PUBLISHED : Friday, 11 November, 2016, 1:50pm
UPDATED : Wednesday, 30 November, 2016, 10:59am

A retired civil servant with a history of launching legal challenges against the local government is taking aim at Hong Kong’s leader and three pro-establishment lawmakers in the latest twist in an oath saga that prompted Beijing to interpret the city’s mini-constitution.

In a writ filed on Friday, Kwok Cheuk-kin asked the High Court to declare Chief Executive Leung Chun-ying’s 2012 oath invalid when he was sworn in as the city’s leader after securing 689 votes from a 1,200-strong election committee. Kwok cited media reports that Leung and three lawmakers who were sworn in last month had skipped and mispronounced words during their oaths.

Watch: Leung Chun-ying’s 2012 oath

He urged the court to declare the October 12 oaths of pro-establishment lawmakers Ann Chiang Lai-wan, Abraham Razack and Wong Ting-kwong invalid.

The development follows an unprecedented judicial challenge mounted last month by Leung and Secretary for Justice Rimsky Yuen Kwok-keung against two democratically-elected localist lawmakers, Sixtus Baggio Leung Chung-hang and Yau Wai-ching. The pair sparked uproar when they pronounced the country in a manner deemed as an insult to China during their Legco swearing-in ceremony on October 12. Yau also unfurled a banner bearing the words “Hong Kong is not China”.

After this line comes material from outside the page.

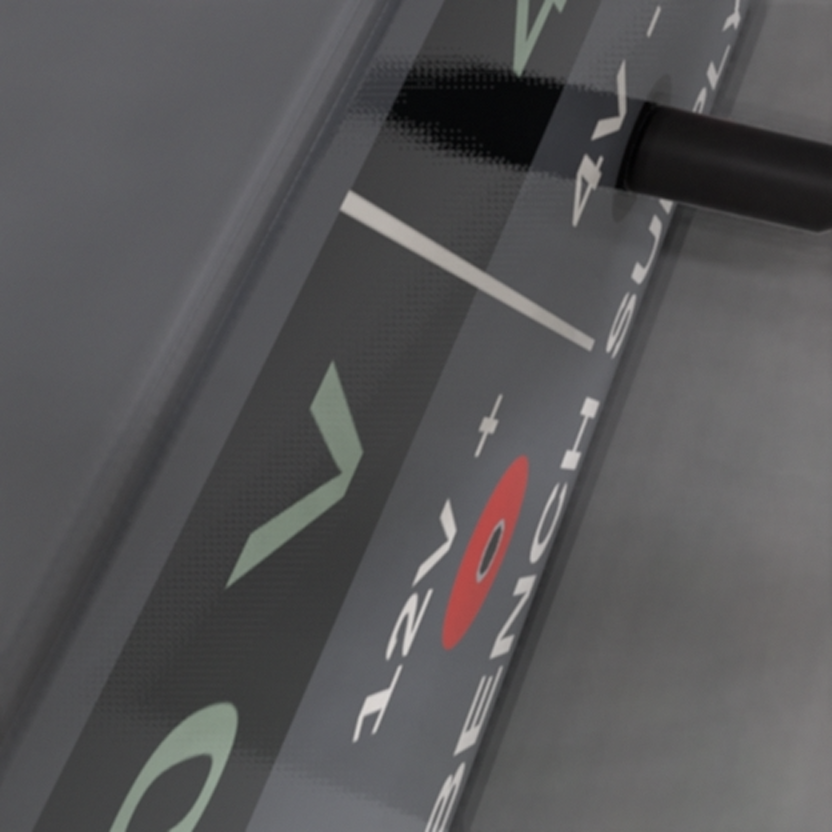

Beijing officials’ remarks on ‘insincere oaths’ not laws but a ‘persuasive explanation’, Maria Tam says

The episode prompted the Standing Committee of the National People’s Congress to issue an interpretation of Basic Law Article 104 on Monday ahead of a court ruling on the administration’s challenge.

The interpretation stated lawmakers must be “sincere” in taking their oaths of office and that those who do not comply face instant disqualification. Kwok argued the ruling cast new light on all the city’s swearing-in ceremonies for public office, including that of the chief executive in 2012.

If they killed eight, we would get four of them in revenge, one of whom would be Chief Executive Leung Chun-ying
Kwok Cheuk-kin

Kwok, a resident of Cheung Chau, is currently not represented by lawyers and is to apply for legal aid.

Separately, a veteran taxi driver closely tied to opposing the Occupy movement of 2014 filed a judicial review against eight pan-democratic lawmakers including Nathan Law Kwun-chung, Lau Siu-lai and “Long Hair” Leung Kwok-hung on Wednesday. Two more lawsuits were filed by a tertiary student, bringing the number of pan-democratic lawmakers caught up in oath-related legal actions to 10.

Kwok’s writ did not detail the grounds for his invalidation challenge, but local media reported the chief executive omitted the words “Hong Kong” when he recited his oath in 2012.

Local media also reported that Wong likewise skipped the words “Hong Kong” in his recent Legco oath, while Razack replaced the world “administrative” with “administration” during his ceremony.

Disqualify Legco pair regardless of Beijing’s ruling, Hong Kong government lawyers argue

Chiang, who took her oath in Putonghua, drew criticism for her pronunciation and intonation, with “nation” sounding like “fruit” and the phrase “taking oath” sounding like “sour oath”.

Speaking outside court, Kwok said he wanted the court to find against the pro-establishment lawmakers just as others had sought to punish the pan-democratic camp.

Watch: Hong Kong protest after Beijing’s ruling

“If they killed eight, we would get four of them in revenge, one of whom would be the leader, Chief Executive Leung Chun-ying,” he said.

Wong, representing the import and export sector, said he would not comment on pending legal proceedings.

But the lawmaker stated he would face the matter head-on.

Never too old to fight the system: retired civil servant battles Hong Kong government with judicial reviews

“It was a mistake, regardless of whether it was intended or not,” Wong said of his oath omission last month that triggered Kwok’s claim. “I will accept responsibility [for the mistake],” he added.

Chiang said her Putonghua had been accurate and that she had taken the oath solemnly. “I don’t see why [my oath] was said to be invalid,” she said, dismissing Kwok’s challenge as politically motivated.

Razack said he failed to see the words of his oath clearly due to his long-sightedness. He also defended his version as solemn and sincere.